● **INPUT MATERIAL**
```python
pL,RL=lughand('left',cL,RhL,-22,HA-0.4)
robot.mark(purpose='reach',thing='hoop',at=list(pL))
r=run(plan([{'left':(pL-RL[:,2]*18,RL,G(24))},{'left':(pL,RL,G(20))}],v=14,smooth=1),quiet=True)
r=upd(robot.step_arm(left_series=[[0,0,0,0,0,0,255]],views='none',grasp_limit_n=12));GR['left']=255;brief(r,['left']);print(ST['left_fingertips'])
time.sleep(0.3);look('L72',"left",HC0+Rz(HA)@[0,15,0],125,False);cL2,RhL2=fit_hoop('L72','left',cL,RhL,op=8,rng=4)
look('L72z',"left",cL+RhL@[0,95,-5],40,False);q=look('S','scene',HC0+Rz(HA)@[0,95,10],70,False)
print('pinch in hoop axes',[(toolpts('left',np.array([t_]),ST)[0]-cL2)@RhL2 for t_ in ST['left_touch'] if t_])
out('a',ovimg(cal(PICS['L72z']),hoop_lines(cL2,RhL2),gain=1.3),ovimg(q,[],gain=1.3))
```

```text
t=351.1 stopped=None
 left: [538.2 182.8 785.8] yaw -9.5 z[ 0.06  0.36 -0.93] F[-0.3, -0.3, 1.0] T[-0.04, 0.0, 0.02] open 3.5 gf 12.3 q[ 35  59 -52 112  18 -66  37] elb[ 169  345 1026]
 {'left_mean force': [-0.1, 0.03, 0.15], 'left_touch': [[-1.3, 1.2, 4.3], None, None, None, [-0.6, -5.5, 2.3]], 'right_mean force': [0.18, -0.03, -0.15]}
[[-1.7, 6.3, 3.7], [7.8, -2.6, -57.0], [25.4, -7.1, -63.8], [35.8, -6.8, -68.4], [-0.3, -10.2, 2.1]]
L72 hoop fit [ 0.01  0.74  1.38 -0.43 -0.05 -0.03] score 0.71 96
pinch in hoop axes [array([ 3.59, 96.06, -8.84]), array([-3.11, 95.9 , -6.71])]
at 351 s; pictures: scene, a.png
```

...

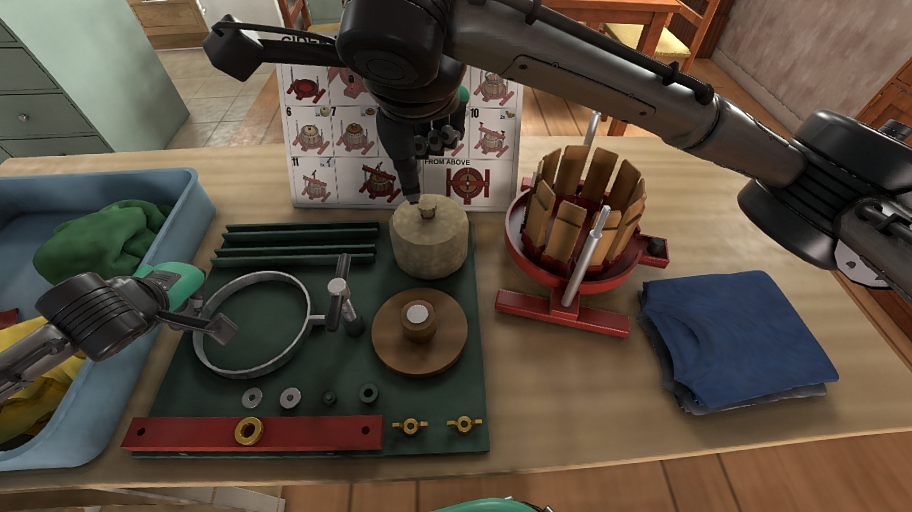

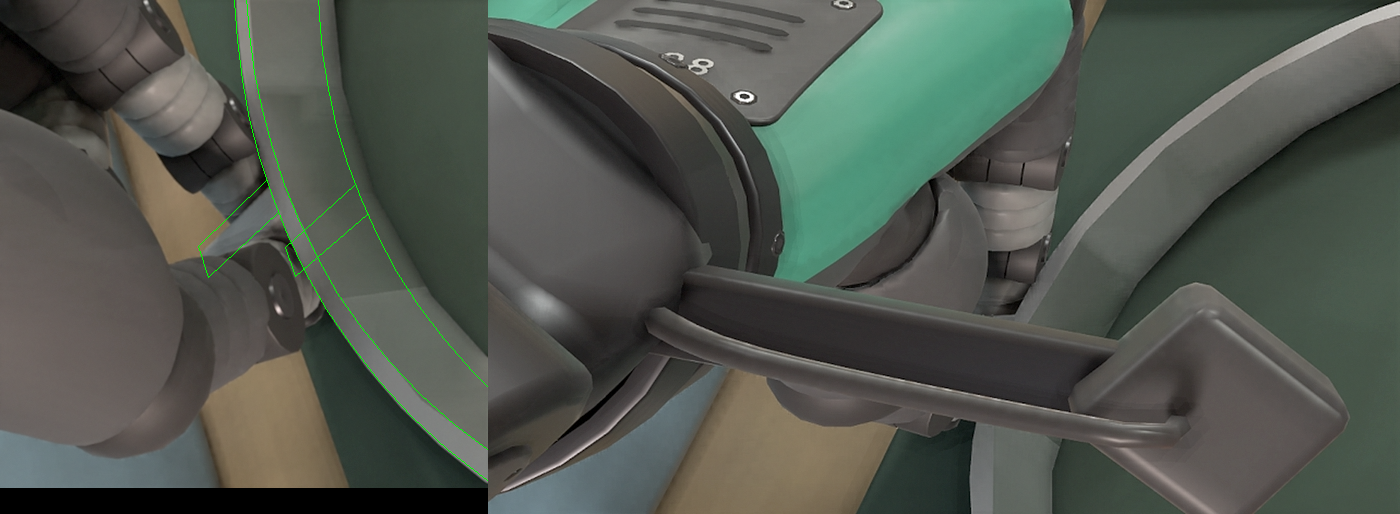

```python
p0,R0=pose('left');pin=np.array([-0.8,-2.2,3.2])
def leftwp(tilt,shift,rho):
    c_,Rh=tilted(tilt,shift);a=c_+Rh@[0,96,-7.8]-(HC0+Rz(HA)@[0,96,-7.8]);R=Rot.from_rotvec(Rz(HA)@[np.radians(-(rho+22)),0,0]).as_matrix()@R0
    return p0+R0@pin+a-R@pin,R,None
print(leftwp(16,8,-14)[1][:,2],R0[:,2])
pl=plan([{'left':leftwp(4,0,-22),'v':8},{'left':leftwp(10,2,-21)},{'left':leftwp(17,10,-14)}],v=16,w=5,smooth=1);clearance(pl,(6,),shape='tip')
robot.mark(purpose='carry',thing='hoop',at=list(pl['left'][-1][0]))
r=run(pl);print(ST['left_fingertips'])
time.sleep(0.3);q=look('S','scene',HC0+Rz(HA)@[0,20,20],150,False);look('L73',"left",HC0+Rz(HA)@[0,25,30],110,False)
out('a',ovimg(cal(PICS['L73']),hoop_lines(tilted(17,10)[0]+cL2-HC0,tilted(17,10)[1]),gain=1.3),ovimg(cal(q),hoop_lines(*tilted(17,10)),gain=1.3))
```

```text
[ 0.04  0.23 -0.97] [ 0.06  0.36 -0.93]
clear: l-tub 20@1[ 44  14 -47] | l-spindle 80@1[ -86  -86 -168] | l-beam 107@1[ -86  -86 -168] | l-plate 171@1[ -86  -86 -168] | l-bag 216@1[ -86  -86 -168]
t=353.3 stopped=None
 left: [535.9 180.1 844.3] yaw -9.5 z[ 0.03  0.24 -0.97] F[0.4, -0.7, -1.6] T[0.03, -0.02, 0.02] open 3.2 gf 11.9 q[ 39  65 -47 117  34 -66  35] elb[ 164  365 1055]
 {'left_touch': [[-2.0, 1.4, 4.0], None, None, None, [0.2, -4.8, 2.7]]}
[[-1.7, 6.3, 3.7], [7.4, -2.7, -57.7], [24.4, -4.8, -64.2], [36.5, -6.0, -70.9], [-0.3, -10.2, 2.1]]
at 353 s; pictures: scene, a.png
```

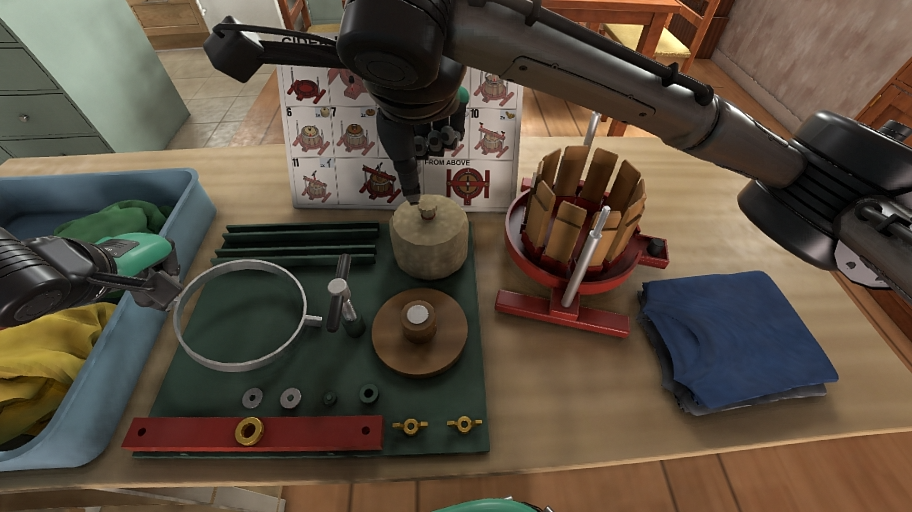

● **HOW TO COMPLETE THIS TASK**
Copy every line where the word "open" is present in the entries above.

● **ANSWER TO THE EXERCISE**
 left: [538.2 182.8 785.8] yaw -9.5 z[ 0.06  0.36 -0.93] F[-0.3, -0.3, 1.0] T[-0.04, 0.0, 0.02] open 3.5 gf 12.3 q[ 35  59 -52 112  18 -66  37] elb[ 169  345 1026]
 left: [535.9 180.1 844.3] yaw -9.5 z[ 0.03  0.24 -0.97] F[0.4, -0.7, -1.6] T[0.03, -0.02, 0.02] open 3.2 gf 11.9 q[ 39  65 -47 117  34 -66  35] elb[ 164  365 1055]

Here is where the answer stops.